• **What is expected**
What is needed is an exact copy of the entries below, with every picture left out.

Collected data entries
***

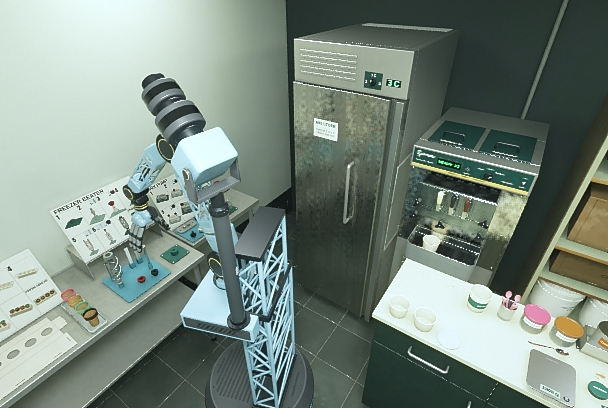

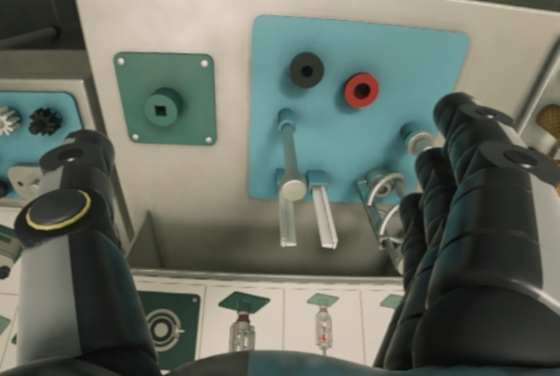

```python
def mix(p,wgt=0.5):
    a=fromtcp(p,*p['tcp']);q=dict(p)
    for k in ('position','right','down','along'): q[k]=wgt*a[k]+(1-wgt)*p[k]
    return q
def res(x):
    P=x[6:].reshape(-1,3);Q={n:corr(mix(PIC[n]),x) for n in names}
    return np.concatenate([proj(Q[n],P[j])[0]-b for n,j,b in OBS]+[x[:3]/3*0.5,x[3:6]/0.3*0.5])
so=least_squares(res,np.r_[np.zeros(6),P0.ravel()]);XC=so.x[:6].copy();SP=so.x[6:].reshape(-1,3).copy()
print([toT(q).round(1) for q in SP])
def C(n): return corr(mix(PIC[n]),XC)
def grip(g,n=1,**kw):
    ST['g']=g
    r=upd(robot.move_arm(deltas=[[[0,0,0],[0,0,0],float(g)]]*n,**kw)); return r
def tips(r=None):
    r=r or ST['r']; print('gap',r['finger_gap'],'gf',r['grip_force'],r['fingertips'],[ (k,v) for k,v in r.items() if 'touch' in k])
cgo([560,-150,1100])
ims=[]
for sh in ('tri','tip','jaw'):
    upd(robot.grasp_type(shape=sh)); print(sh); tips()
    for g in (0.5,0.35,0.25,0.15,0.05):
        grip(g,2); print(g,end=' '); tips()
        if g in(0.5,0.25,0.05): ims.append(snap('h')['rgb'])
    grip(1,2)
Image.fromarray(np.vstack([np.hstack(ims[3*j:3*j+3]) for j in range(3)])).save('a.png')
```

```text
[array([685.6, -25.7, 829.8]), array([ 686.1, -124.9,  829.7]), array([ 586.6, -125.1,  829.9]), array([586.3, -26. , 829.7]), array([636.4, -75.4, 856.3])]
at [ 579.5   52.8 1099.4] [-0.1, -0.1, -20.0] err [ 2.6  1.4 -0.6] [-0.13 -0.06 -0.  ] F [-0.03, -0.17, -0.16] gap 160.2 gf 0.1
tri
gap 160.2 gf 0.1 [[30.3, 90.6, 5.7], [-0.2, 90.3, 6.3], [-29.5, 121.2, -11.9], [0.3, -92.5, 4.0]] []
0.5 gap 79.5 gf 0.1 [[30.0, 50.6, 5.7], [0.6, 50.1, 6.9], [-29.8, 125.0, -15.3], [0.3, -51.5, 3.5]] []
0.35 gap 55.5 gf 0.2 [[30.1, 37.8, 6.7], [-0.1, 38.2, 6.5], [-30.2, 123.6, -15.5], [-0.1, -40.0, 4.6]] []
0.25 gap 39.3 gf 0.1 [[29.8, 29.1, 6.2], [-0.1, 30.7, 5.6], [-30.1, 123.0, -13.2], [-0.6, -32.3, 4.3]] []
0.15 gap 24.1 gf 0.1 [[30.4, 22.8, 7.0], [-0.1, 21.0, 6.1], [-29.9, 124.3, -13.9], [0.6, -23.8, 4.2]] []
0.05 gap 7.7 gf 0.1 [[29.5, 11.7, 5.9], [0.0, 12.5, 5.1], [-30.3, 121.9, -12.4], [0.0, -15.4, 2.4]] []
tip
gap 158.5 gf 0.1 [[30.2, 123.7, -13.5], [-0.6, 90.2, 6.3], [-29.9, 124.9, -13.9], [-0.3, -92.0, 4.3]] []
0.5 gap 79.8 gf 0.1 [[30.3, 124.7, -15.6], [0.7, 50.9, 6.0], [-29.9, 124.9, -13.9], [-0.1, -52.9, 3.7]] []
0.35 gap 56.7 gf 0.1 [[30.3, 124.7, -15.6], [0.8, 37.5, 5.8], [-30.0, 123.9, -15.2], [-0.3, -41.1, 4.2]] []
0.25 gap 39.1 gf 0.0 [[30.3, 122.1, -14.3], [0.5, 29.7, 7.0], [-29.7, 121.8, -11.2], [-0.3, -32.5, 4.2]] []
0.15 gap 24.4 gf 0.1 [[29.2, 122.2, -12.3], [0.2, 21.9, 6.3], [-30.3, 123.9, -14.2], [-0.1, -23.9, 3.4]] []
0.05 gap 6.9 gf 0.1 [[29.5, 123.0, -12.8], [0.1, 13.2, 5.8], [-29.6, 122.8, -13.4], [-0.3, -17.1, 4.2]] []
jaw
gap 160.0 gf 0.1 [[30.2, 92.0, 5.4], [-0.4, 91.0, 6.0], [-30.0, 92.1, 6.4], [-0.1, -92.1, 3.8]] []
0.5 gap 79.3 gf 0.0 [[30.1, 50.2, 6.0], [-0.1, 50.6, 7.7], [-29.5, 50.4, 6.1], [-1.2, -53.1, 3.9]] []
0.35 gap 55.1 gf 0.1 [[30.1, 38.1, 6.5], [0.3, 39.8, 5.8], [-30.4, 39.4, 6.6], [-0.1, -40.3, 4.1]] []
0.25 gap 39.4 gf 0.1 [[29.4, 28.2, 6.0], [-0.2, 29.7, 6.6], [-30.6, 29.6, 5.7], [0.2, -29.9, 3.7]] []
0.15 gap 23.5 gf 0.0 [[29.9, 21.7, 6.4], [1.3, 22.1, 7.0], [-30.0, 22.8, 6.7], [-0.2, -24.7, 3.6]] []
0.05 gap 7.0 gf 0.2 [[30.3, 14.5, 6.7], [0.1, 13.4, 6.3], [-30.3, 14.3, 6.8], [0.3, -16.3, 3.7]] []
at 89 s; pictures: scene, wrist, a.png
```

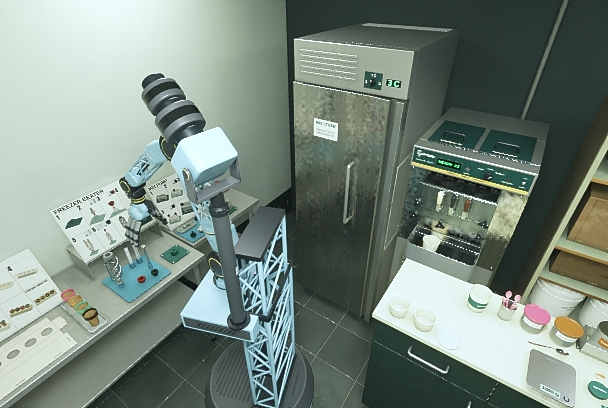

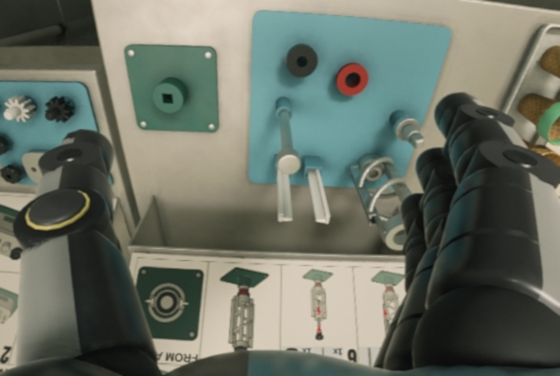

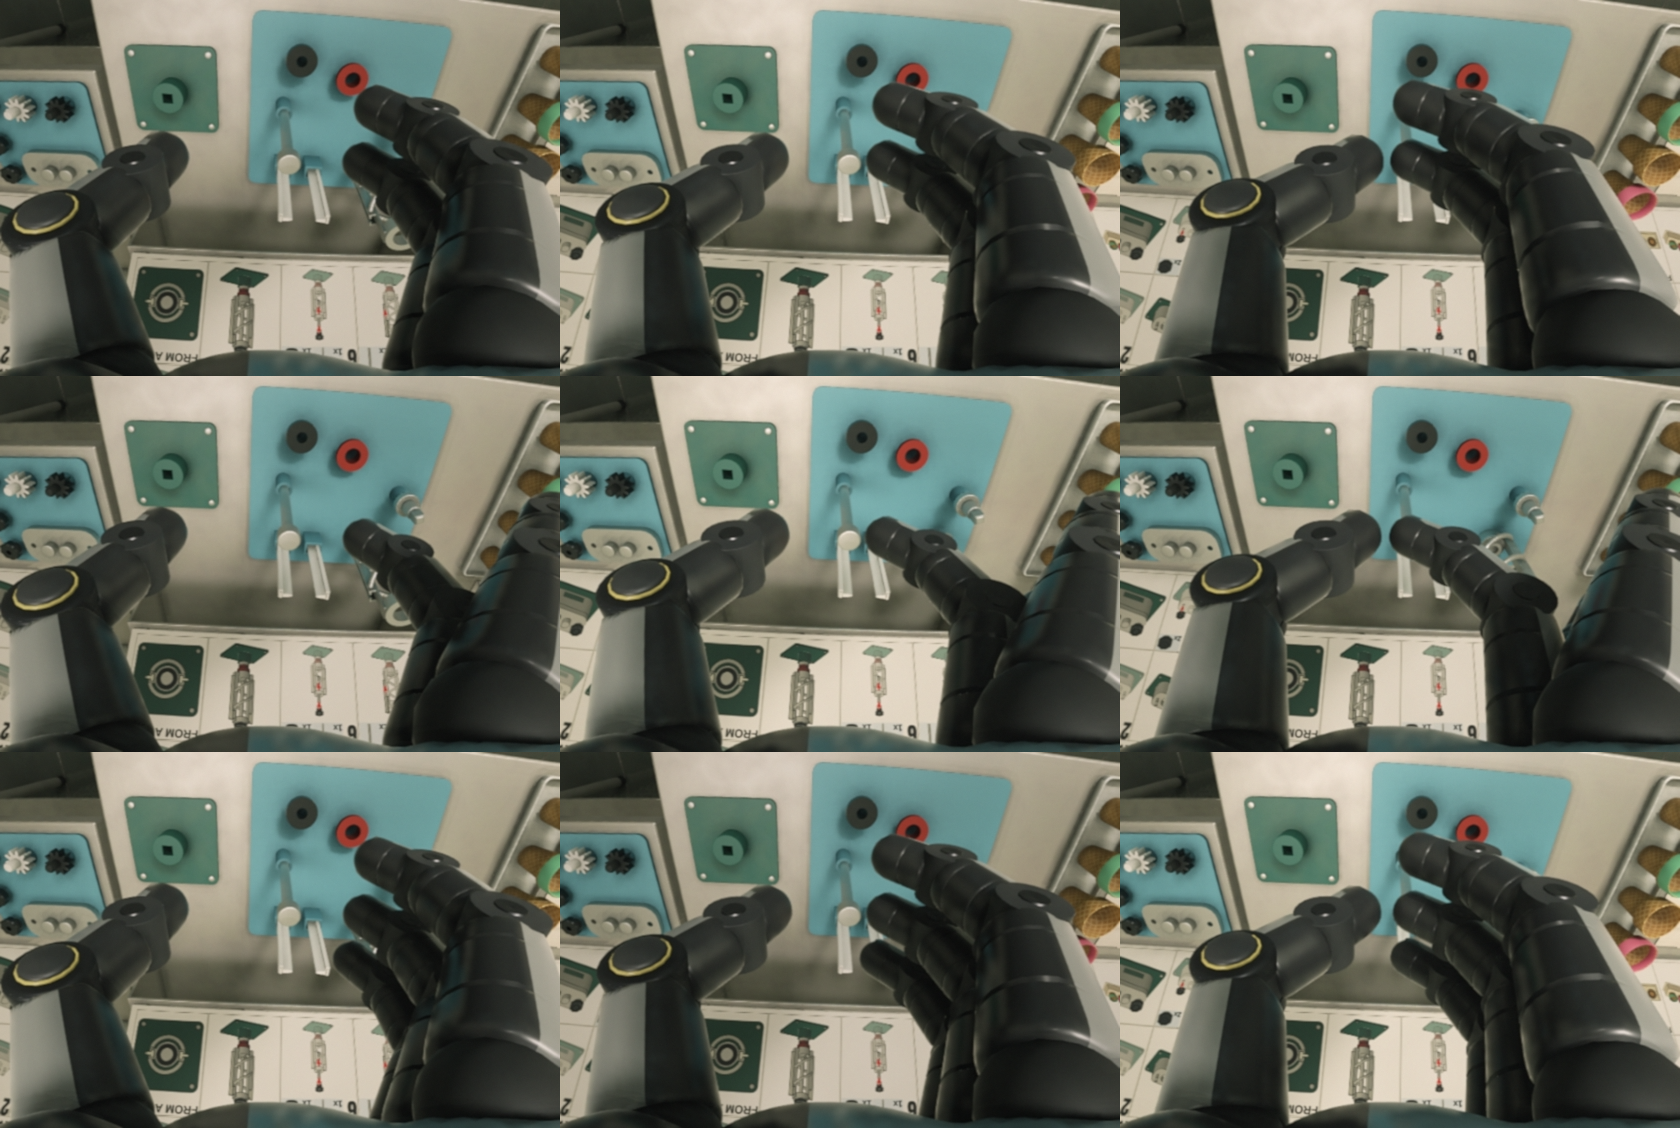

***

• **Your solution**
```python
def mix(p,wgt=0.5):
    a=fromtcp(p,*p['tcp']);q=dict(p)
    for k in ('position','right','down','along'): q[k]=wgt*a[k]+(1-wgt)*p[k]
    return q
def res(x):
    P=x[6:].reshape(-1,3);Q={n:corr(mix(PIC[n]),x) for n in names}
    return np.concatenate([proj(Q[n],P[j])[0]-b for n,j,b in OBS]+[x[:3]/3*0.5,x[3:6]/0.3*0.5])
so=least_squares(res,np.r_[np.zeros(6),P0.ravel()]);XC=so.x[:6].copy();SP=so.x[6:].reshape(-1,3).copy()
print([toT(q).round(1) for q in SP])
def C(n): return corr(mix(PIC[n]),XC)
def grip(g,n=1,**kw):
    ST['g']=g
    r=upd(robot.move_arm(deltas=[[[0,0,0],[0,0,0],float(g)]]*n,**kw)); return r
def tips(r=None):
    r=r or ST['r']; print('gap',r['finger_gap'],'gf',r['grip_force'],r['fingertips'],[ (k,v) for k,v in r.items() if 'touch' in k])
cgo([560,-150,1100])
ims=[]
for sh in ('tri','tip','jaw'):
    upd(robot.grasp_type(shape=sh)); print(sh); tips()
    for g in (0.5,0.35,0.25,0.15,0.05):
        grip(g,2); print(g,end=' '); tips()
        if g in(0.5,0.25,0.05): ims.append(snap('h')['rgb'])
    grip(1,2)
Image.fromarray(np.vstack([np.hstack(ims[3*j:3*j+3]) for j in range(3)])).save('a.png')
```

```text
[array([685.6, -25.7, 829.8]), array([ 686.1, -124.9,  829.7]), array([ 586.6, -125.1,  829.9]), array([586.3, -26. , 829.7]), array([636.4, -75.4, 856.3])]
at [ 579.5   52.8 1099.4] [-0.1, -0.1, -20.0] err [ 2.6  1.4 -0.6] [-0.13 -0.06 -0.  ] F [-0.03, -0.17, -0.16] gap 160.2 gf 0.1
tri
gap 160.2 gf 0.1 [[30.3, 90.6, 5.7], [-0.2, 90.3, 6.3], [-29.5, 121.2, -11.9], [0.3, -92.5, 4.0]] []
0.5 gap 79.5 gf 0.1 [[30.0, 50.6, 5.7], [0.6, 50.1, 6.9], [-29.8, 125.0, -15.3], [0.3, -51.5, 3.5]] []
0.35 gap 55.5 gf 0.2 [[30.1, 37.8, 6.7], [-0.1, 38.2, 6.5], [-30.2, 123.6, -15.5], [-0.1, -40.0, 4.6]] []
0.25 gap 39.3 gf 0.1 [[29.8, 29.1, 6.2], [-0.1, 30.7, 5.6], [-30.1, 123.0, -13.2], [-0.6, -32.3, 4.3]] []
0.15 gap 24.1 gf 0.1 [[30.4, 22.8, 7.0], [-0.1, 21.0, 6.1], [-29.9, 124.3, -13.9], [0.6, -23.8, 4.2]] []
0.05 gap 7.7 gf 0.1 [[29.5, 11.7, 5.9], [0.0, 12.5, 5.1], [-30.3, 121.9, -12.4], [0.0, -15.4, 2.4]] []
tip
gap 158.5 gf 0.1 [[30.2, 123.7, -13.5], [-0.6, 90.2, 6.3], [-29.9, 124.9, -13.9], [-0.3, -92.0, 4.3]] []
0.5 gap 79.8 gf 0.1 [[30.3, 124.7, -15.6], [0.7, 50.9, 6.0], [-29.9, 124.9, -13.9], [-0.1, -52.9, 3.7]] []
0.35 gap 56.7 gf 0.1 [[30.3, 124.7, -15.6], [0.8, 37.5, 5.8], [-30.0, 123.9, -15.2], [-0.3, -41.1, 4.2]] []
0.25 gap 39.1 gf 0.0 [[30.3, 122.1, -14.3], [0.5, 29.7, 7.0], [-29.7, 121.8, -11.2], [-0.3, -32.5, 4.2]] []
0.15 gap 24.4 gf 0.1 [[29.2, 122.2, -12.3], [0.2, 21.9, 6.3], [-30.3, 123.9, -14.2], [-0.1, -23.9, 3.4]] []
0.05 gap 6.9 gf 0.1 [[29.5, 123.0, -12.8], [0.1, 13.2, 5.8], [-29.6, 122.8, -13.4], [-0.3, -17.1, 4.2]] []
jaw
gap 160.0 gf 0.1 [[30.2, 92.0, 5.4], [-0.4, 91.0, 6.0], [-30.0, 92.1, 6.4], [-0.1, -92.1, 3.8]] []
0.5 gap 79.3 gf 0.0 [[30.1, 50.2, 6.0], [-0.1, 50.6, 7.7], [-29.5, 50.4, 6.1], [-1.2, -53.1, 3.9]] []
0.35 gap 55.1 gf 0.1 [[30.1, 38.1, 6.5], [0.3, 39.8, 5.8], [-30.4, 39.4, 6.6], [-0.1, -40.3, 4.1]] []
0.25 gap 39.4 gf 0.1 [[29.4, 28.2, 6.0], [-0.2, 29.7, 6.6], [-30.6, 29.6, 5.7], [0.2, -29.9, 3.7]] []
0.15 gap 23.5 gf 0.0 [[29.9, 21.7, 6.4], [1.3, 22.1, 7.0], [-30.0, 22.8, 6.7], [-0.2, -24.7, 3.6]] []
0.05 gap 7.0 gf 0.2 [[30.3, 14.5, 6.7], [0.1, 13.4, 6.3], [-30.3, 14.3, 6.8], [0.3, -16.3, 3.7]] []
at 89 s; pictures: scene, wrist, a.png
```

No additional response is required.